EmitenNews.com - Setahun lebih telah berlalu, Penyelenggara MotoGP Mandalika 2022, Mandalika Grand Prix Association (MGPA), masih meninggalkanutang pada Rumah Sakit Umum Daerah (RSUD) Nusa Tenggara Barat (NTB) sebesar Rp7,8 miliar. Utang tersebut tercatat di Laporan Hasil Pemeriksaan (LHP) Operasional Badan Layanan Umum Daerah RSUD dan Rumah Sakit Jiwa Mutiara Sukma Tahun Anggaran 2022.

 

Dalam keterangannya kepada pers, Rabu (7/6/2023), Direktur Utama RSUD NTB Lalu Herman Mahaputra mengungkapkan, telah melaporkan ihwal utang MGPA itu pada Gubernur NTB Zulkieflimansyah dan Wakil Gubernur NTB Sitti Rohmi Djalillah.
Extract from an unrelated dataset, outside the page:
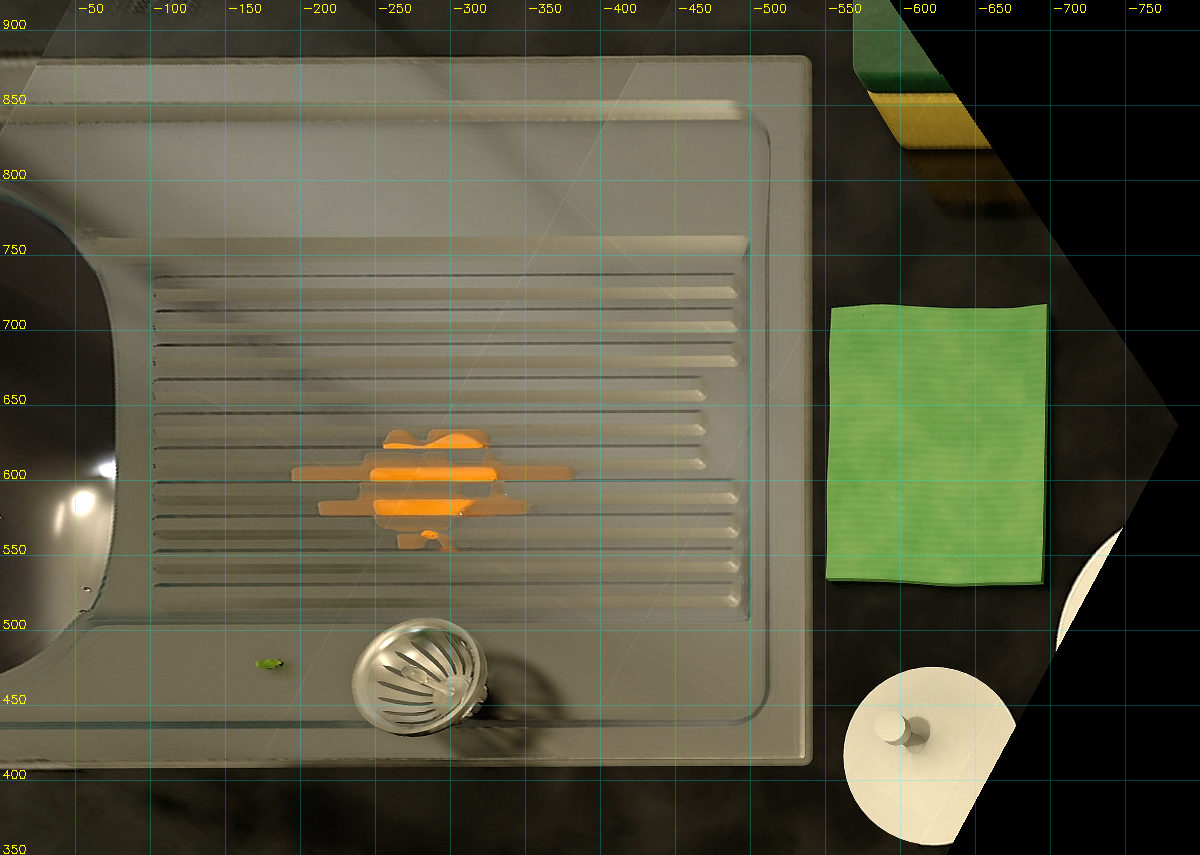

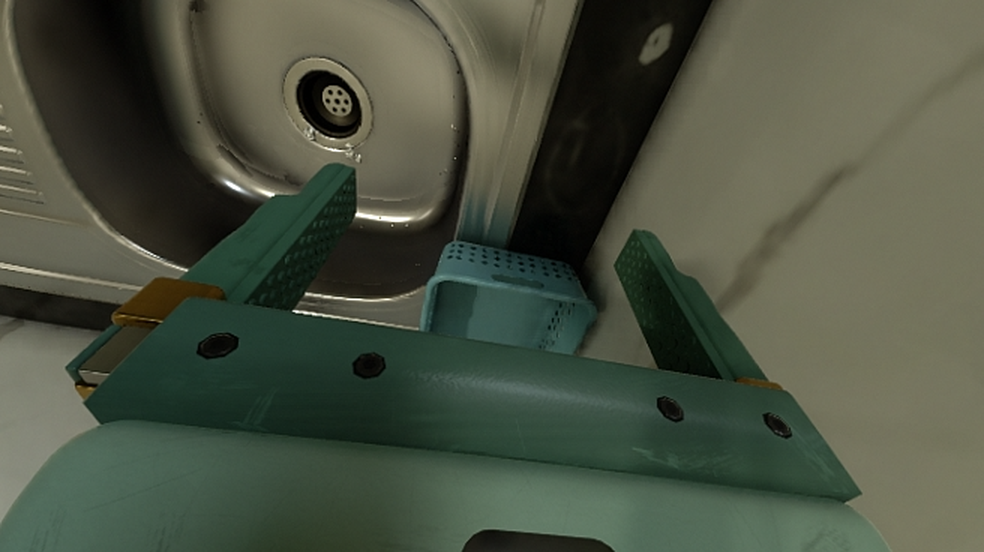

Masalah itu juga sudah diteruskan ke Biro Hukum dan Inspektorat.

 

Herman mengaku telah beberapa kali bertemu dengan jajaran direksi MGPA untuk menagih utang pekerjaan pelayanan kesehatan saat MotoGP digelar itu. Namun, sejauh ini belum bisa dipastikan kapan MGPA itu bisa melunasinya.

 

Bagusnya, meski memiliki piutang Rp7,8 miliar, yang belum tertagih, keuangan RSUD NTB tetap baik. Dipastikan, pelayanan kesehatan di rumah sakit itu juga tidak akan terganggu.

 

Kepada pers yang menghubunginya, Direktur Utama MGPA Priandhi Satria malah belum bisa menjelaskan perihal utang tersebut. Ia bahkan tidak memberikan jawaban semestinya atas pertanyaan wartawan, dengan alasan masih rapat.